While consumers paying off their credit cards at the fastest pace in two decades during the pandemic should be applauded, many signs indicate that debt will return quickly once mass financial hardship programs come to an end, such as the mortgage forbearance programs.
According to a report by the New York Federal Reserve, the average household in mortgage forbearance was able to reduce credit card debt by $2,100 during the past year, compared to $900 for borrowers who are not in forbearance. Borrowers in forbearance even saw their credit scores increase by 14 points on average, compared to a 7 point gain for those who were never enrolled in a forbearance program.
To lure consumers back to using credit cards, many credit card issuers reported they are increasing credit card limits, enticing customers to open new lines of credit, and even loosening underwriting standards for new customers.
There are even plans for a pilot program to help the estimated 26 million Americans who are “credit invisible” get credit cards later this year. It’s part of a joint effort from major banks including JPMorgan Chase, Wells Fargo, and U.S. Bancorp, that will offer credit cards to people who don’t have credit scores but have bank accounts.
In lieu of a credit check, the banks will begin to share information from people’s bank accounts with each other and use that data to determine if someone qualifies for a credit card, according to The Wall Street Journal.
The pilot reportedly stems from an effort out of the Office of the Comptroller of the Currency — a bureau within the Treasury Department that regulates banks — following the nationwide protests after the killing of George Floyd by a Minneapolis police officer. Floyd was suspected of using a counterfeit $20 bill at a convenience store, which is when law enforcement was called.

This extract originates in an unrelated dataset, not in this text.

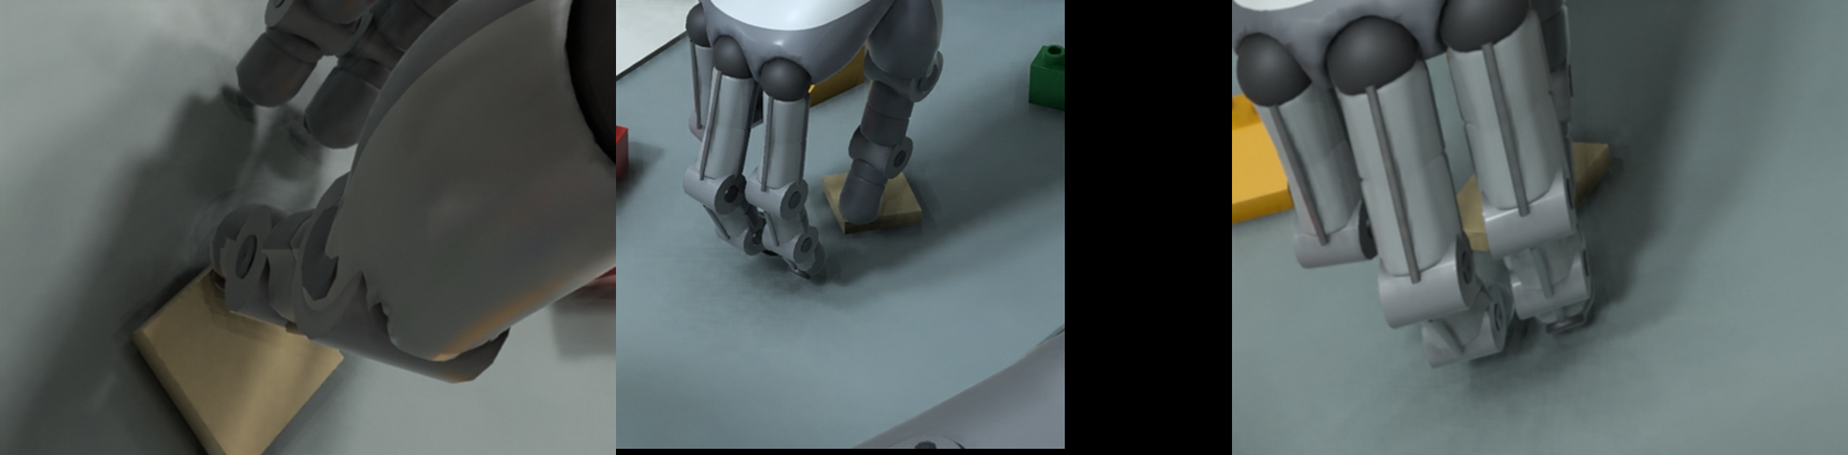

Many applaud the pilot program to help the credit invisible, noting that although some 26 million Americans do not have access to credit cards, in 2020 only about 7.1 million households nationwide lacked access to a bank account. That’s the lowest rate since the Federal Deposit Insurance Corp (FDIC) began tracking this data in 2009.

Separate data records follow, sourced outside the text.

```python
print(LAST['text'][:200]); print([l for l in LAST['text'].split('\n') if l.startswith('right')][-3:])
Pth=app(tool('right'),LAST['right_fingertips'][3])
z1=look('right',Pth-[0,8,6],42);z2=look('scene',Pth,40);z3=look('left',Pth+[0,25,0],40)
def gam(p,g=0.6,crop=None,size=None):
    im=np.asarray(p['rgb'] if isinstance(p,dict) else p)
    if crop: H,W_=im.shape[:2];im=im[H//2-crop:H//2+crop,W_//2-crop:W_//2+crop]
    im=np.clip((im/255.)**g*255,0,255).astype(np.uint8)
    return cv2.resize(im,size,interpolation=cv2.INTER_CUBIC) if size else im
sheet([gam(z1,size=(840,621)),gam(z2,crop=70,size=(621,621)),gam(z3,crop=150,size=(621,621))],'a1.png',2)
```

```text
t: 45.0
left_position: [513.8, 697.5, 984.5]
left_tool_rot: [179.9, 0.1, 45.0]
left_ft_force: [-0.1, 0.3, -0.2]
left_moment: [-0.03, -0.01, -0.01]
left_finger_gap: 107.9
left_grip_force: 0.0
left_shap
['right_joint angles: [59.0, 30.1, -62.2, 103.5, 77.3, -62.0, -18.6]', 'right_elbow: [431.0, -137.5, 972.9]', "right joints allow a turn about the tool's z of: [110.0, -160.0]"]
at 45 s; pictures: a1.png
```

While some applaud the banks’ move to increase access to credit, others are a little weary due to the risks and lack of financial literacy.
“This can help a lot of people who have been shut out of the traditional ways of building credit, but who are paying their bills on time out of their checking accounts,” said Sara Rathner, a credit-card expert at personal-finance website NerdWallet.
But as Matt Schulz, chief industry analyst at LendingTree notes, “Expanding access to credit is always, always risky. There will definitely be folks who get in over their heads with all the newfound credit.”
Ted Rossman, a senior industry analyst at CreditCards.com, agrees. “The banks have yet to release information on how the new credit cards will work, including how high the associated interest rates and fees will be,” he says.
“We’re seeing debit cards and buy now, pay later services — such as Affirm and Afterpay — taking market share from credit cards. I think that’s part of why credit card issuers are making an effort to attract new customers, including credit invisibles,” Rossman said.
The average annual percentage rate, or APR, on credit cards, was 16.15 percent as of May 12, according to CreditCards.com, though the rates charged to people with poorer credit scores tend to be higher.
For people who are not used to budgeting in the way that having a credit card requires, it can take some getting used to. “Using a credit card doesn’t feel like you’re spending real money, so the bill at the end of the month may surprise you,” Rathner said.
Not only that, but a surprise bill can quickly become unaffordable, given the high-interest rates credit cards carry, which is why consumers have been looking for alternatives in the first place.